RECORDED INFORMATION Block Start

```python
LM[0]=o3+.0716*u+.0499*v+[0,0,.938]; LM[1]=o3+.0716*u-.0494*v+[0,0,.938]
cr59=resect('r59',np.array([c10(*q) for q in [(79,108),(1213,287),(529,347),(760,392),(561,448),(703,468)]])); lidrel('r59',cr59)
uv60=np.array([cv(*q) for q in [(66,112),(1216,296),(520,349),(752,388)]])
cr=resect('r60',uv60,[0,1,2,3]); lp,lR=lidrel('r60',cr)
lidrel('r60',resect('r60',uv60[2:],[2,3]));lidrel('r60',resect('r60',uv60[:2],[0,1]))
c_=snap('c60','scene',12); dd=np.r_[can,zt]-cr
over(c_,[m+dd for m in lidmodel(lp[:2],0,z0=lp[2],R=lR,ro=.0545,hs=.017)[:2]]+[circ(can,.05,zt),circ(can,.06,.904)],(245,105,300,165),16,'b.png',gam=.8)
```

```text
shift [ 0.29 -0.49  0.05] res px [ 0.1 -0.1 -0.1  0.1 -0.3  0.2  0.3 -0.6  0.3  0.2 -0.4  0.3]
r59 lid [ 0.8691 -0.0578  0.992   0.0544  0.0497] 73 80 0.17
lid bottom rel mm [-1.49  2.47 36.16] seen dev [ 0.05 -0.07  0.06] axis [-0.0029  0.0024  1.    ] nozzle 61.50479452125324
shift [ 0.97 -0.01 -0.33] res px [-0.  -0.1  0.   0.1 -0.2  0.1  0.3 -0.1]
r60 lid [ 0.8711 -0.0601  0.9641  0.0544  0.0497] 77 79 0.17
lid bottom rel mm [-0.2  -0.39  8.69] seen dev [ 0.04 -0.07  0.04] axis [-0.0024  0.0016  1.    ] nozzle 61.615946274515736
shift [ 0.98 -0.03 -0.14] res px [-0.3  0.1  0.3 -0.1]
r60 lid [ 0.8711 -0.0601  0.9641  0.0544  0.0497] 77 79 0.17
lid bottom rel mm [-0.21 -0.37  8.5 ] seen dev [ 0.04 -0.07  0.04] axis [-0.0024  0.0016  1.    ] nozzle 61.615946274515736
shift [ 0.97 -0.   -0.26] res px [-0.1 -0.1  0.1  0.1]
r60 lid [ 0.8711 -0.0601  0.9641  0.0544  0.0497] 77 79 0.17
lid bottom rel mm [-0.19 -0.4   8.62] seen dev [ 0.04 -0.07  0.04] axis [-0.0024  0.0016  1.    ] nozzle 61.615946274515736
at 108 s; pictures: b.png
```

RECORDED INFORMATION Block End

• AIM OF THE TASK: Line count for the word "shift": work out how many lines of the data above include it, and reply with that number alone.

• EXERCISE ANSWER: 4